This year, we launched our new design, the VPS offers, our new physical infrastructure (with SSDs in all servers) and we started to roll out updated versions of the database systems available to our customers.
Today, we are proud to announce the deployment on all our servers of alproxy, the new version of our reverse proxy. This update is another milestone on the path to a modern hosting service. Read on to find out what’s new!
Reverse-proxy? What’s that?
Usually, a single piece of software handles all the HTTP traffic of a server. At alwaysdata, we had to do things a bit differently, and allow each account to run its own HTTP daemon (Apache) to serve its web pages. This design choice gives our users more control over their production environment: for instance, they can load custom Apache modules or choose the version of PHP on which to run their website.
This particularity makes complex setups possible (such as bridging your app with an old Windows enterprise server… which is admittedly not for the faint of heart!), and also provides better isolation between all the accounts hosted on the same server.
This is why alproxy is a central piece in our production architecture: the reverse-proxy receives all HTTP requests, reads their destination and then dispatches the requests to the right account’s Apache instance. In this regard, alproxy acts a bit like the mailboy sorting and delivering mail to the different companies that have offices in the building.
Not only does alproxy dispatch HTTP traffic, but it also checks the health and status of all the HTTP daemons running in each account: it starts a daemon when required, stops it if it has been idle for a while (to reclaim memory that can be used by someone else) and relaunches it when its configuration is updated or if it crashes.
Since all the HTTP traffic goes through alproxy, it also has to handle the security layer of HTTPS connections. All of this is done dynamically: the certificate and routing is controlled from alwaysdata’s administration panel rather than written in configuration files.
New features brought by alproxy
As a key component of our technical stack, this upgrade brings improvements at many levels of the production environment.
Better HTTPS security and private IPs no longer required
That’s right, HTTPS traffic served by alproxy is now secured according to the most recent industry standards: using TLS 1.2 by default, secure ciphers only and enabling Forward Secrecy. Our HTTPS configuration is now ranked A on SSLabs. And thanks to SNI, a private IP is no longer required to use your own certificate.
We are actively working on the integration of Let’s Encrypt. In a few weeks, Let’s encrypt certificates will be fully and automatically managed by alwaysdata. Thus, HTTPS will be enabled by default on all websites and domains. We also plan to enable OCSP stapling and TLS session resumption, two features of TLS that will bring welcomed performance improvements.
More robust, alproxy fixes problems before you notice
This new version of alproxy has been designed to be more robust and to enable auto-healing. For example, this means that alproxy handles overload and traffic spikes more gracefully (for instance, during DDoS attacks), but also that various problems are automatically detected and fixed.

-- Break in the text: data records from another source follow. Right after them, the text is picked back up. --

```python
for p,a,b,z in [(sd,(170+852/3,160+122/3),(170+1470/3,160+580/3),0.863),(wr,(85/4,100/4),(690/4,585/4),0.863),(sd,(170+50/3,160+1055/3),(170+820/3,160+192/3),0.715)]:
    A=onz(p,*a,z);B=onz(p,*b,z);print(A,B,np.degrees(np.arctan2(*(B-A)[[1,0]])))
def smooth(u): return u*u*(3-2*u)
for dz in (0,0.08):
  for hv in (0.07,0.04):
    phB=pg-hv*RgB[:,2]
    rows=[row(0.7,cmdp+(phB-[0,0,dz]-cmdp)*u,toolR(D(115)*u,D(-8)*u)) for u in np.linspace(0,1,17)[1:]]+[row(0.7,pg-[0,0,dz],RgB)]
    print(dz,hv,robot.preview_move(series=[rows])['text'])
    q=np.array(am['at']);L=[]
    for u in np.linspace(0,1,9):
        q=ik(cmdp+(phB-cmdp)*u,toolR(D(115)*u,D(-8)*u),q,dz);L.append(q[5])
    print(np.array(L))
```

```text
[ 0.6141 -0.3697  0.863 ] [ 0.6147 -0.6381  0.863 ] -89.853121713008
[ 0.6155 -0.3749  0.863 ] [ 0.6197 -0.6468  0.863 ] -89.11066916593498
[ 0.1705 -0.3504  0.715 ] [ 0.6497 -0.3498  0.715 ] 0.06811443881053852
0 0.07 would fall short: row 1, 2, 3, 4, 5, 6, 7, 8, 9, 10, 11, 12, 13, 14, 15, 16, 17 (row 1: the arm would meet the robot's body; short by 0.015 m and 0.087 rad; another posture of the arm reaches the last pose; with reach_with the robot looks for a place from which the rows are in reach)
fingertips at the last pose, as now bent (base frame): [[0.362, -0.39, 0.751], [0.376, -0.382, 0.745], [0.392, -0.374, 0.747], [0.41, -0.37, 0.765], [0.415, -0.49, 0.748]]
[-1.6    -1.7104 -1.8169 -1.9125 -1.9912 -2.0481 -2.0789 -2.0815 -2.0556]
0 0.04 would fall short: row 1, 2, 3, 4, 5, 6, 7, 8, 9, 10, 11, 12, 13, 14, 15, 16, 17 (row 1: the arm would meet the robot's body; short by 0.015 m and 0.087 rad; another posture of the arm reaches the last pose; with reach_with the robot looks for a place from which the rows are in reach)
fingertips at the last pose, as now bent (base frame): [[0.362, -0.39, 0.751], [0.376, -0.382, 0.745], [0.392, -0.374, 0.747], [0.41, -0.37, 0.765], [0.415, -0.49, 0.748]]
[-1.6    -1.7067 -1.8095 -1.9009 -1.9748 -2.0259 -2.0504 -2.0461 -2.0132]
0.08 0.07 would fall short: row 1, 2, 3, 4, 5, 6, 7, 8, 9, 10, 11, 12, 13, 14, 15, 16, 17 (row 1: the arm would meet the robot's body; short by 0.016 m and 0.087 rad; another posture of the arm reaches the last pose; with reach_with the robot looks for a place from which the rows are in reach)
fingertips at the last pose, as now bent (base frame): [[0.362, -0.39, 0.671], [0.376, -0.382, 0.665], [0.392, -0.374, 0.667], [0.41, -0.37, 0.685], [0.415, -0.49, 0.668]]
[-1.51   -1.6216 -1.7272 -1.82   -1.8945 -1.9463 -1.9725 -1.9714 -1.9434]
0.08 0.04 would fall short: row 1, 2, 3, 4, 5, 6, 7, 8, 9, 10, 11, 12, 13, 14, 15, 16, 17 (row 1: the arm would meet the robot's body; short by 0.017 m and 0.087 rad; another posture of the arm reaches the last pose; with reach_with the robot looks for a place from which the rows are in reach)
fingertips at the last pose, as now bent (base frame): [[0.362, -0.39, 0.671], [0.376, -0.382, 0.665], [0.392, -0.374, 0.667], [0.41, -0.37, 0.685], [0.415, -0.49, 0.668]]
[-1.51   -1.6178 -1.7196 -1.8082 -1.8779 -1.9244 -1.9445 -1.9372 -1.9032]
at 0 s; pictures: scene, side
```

Use Apache, Nginx, Node.js or all of them together
We will soon give our customers the ability to choose the HTTP daemons they want to run in their accounts. You will be able to replace Apache by Nginx, Node.js or whatever combination fits your website requirements.
And if you want to try bleeding-edge software, you can rely on alproxy to clean things up if ever something goes wrong.
WebSockets are available
Using a modern web server without using shiny features is no fun, that’s why we added the support of the WebSocket protocol in alproxy.
There is more to come
While it’s too soon for us to talk about HTTP/2 (there’s still a lot of work to be done), we are looking forward adding a lot of new features in the coming months. For instance, we would like to add a WAF (Web Application Firewall) which blocks malicious requests (and has good chances to mitigate bot attacks against vulnerable WordPress installations). We will also add a HTTP cache middleware, which can be leveraged to improve the responsiveness of your websites and allow building a CDN.
Under the hood
Before we end this tour of alproxy, let’s talk a bit about how it’s built!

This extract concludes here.